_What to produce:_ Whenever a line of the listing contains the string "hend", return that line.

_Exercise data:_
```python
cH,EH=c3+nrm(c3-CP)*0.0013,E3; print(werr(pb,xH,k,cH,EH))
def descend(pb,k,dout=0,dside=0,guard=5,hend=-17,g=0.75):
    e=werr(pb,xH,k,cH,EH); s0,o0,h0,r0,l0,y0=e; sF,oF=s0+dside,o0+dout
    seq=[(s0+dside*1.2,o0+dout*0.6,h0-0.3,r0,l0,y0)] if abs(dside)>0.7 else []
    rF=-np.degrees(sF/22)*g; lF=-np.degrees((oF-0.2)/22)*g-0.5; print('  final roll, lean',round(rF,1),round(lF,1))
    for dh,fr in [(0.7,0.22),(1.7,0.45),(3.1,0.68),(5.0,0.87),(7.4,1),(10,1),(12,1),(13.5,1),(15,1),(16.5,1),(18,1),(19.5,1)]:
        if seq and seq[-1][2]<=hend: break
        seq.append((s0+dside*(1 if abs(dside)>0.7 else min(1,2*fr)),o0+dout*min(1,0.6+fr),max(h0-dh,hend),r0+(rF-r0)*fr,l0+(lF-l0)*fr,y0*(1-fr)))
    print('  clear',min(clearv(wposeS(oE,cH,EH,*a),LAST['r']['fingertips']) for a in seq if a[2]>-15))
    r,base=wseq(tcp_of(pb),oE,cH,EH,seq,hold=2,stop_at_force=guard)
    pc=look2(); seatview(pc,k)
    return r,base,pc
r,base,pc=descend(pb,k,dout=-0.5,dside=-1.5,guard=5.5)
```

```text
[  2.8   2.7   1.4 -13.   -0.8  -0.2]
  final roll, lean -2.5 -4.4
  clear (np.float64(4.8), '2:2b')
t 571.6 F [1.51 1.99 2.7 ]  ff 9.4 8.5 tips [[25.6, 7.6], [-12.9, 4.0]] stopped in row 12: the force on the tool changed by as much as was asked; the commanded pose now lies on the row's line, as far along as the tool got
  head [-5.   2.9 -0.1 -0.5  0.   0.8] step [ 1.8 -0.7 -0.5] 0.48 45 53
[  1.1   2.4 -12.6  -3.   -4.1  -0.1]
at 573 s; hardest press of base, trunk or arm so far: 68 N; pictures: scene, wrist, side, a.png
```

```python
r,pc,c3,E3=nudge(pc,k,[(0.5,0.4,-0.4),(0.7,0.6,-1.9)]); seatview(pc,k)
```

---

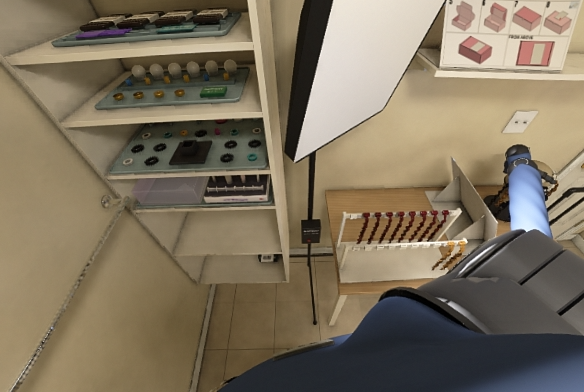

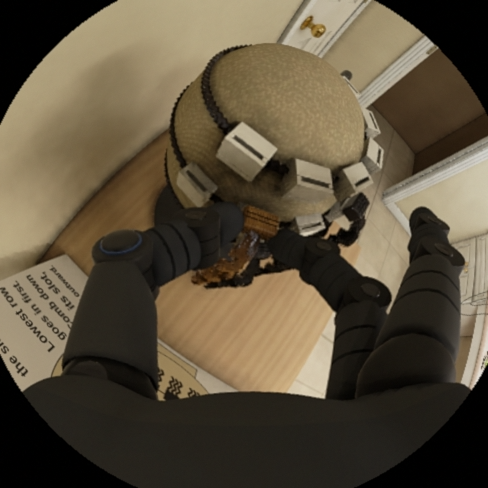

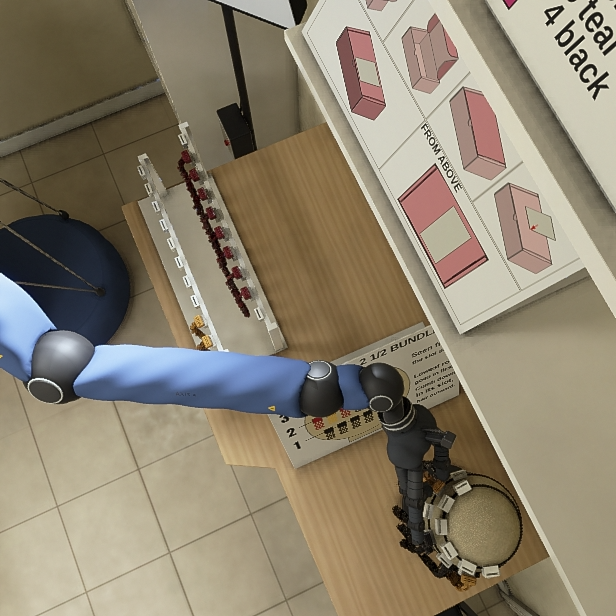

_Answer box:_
def descend(pb,k,dout=0,dside=0,guard=5,hend=-17,g=0.75):
        if seq and seq[-1][2]<=hend: break
        seq.append((s0+dside*(1 if abs(dside)>0.7 else min(1,2*fr)),o0+dout*min(1,0.6+fr),max(h0-dh,hend),r0+(rF-r0)*fr,l0+(lF-l0)*fr,y0*(1-fr)))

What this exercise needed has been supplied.